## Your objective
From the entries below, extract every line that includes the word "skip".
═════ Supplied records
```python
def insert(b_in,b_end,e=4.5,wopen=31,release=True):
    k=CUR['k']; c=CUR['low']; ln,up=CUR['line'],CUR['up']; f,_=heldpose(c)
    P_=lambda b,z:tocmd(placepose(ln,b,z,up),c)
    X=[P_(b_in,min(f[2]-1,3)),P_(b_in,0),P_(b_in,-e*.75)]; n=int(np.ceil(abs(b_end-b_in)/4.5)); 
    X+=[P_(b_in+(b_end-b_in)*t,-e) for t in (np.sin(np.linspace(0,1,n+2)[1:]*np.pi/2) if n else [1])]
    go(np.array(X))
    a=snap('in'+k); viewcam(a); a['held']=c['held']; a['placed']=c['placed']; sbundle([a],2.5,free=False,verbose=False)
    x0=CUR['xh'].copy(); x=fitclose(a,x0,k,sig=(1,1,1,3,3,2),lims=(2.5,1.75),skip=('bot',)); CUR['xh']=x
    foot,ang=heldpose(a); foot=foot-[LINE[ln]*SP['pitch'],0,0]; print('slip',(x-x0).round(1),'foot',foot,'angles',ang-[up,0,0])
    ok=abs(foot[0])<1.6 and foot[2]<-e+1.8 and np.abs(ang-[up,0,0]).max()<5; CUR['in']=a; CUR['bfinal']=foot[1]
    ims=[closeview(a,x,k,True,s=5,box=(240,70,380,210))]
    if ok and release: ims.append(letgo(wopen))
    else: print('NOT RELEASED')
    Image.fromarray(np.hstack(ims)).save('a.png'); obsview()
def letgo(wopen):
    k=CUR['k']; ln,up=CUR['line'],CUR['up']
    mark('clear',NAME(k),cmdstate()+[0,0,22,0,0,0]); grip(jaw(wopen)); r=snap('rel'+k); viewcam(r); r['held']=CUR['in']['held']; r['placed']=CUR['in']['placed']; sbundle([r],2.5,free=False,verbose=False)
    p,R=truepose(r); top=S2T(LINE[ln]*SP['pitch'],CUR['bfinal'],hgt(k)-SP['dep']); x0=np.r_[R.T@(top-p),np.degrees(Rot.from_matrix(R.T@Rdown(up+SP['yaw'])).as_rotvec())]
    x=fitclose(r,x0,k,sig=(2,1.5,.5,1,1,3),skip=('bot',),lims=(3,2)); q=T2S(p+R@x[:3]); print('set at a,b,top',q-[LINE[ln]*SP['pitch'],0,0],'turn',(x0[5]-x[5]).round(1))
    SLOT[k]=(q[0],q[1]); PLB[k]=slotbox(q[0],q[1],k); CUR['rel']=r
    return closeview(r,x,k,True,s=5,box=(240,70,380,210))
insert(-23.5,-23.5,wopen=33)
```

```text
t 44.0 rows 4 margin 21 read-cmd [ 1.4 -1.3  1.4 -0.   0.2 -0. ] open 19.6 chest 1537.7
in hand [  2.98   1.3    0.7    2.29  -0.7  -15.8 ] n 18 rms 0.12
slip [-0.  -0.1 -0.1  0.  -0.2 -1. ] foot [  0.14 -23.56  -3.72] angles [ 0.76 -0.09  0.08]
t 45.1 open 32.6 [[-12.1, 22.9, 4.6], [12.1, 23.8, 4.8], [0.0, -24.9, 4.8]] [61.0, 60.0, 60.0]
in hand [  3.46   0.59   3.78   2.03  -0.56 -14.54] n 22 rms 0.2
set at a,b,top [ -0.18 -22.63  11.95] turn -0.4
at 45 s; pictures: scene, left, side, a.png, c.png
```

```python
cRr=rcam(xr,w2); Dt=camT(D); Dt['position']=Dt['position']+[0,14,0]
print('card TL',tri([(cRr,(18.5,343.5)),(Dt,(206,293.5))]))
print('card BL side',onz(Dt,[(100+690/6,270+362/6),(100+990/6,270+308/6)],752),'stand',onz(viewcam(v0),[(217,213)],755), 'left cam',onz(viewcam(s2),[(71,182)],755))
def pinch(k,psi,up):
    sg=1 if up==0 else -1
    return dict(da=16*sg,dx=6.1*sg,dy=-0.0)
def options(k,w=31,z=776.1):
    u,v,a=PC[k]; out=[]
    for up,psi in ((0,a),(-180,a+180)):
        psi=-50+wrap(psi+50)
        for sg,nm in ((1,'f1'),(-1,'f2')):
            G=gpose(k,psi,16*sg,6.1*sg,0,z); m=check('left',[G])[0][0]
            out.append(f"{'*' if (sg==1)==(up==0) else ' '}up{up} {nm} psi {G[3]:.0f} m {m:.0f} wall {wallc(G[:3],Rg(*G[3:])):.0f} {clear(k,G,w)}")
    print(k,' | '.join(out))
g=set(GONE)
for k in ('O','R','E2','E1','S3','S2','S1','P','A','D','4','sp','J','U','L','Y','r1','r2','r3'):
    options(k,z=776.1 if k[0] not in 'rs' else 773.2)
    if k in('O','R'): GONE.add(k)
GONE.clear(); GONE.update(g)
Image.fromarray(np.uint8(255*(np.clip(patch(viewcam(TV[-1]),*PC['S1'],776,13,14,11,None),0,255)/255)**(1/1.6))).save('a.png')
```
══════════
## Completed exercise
    x0=CUR['xh'].copy(); x=fitclose(a,x0,k,sig=(1,1,1,3,3,2),lims=(2.5,1.75),skip=('bot',)); CUR['xh']=x
    x=fitclose(r,x0,k,sig=(2,1.5,.5,1,1,3),skip=('bot',),lims=(3,2)); q=T2S(p+R@x[:3]); print('set at a,b,top',q-[LINE[ln]*SP['pitch'],0,0],'turn',(x0[5]-x[5]).round(1))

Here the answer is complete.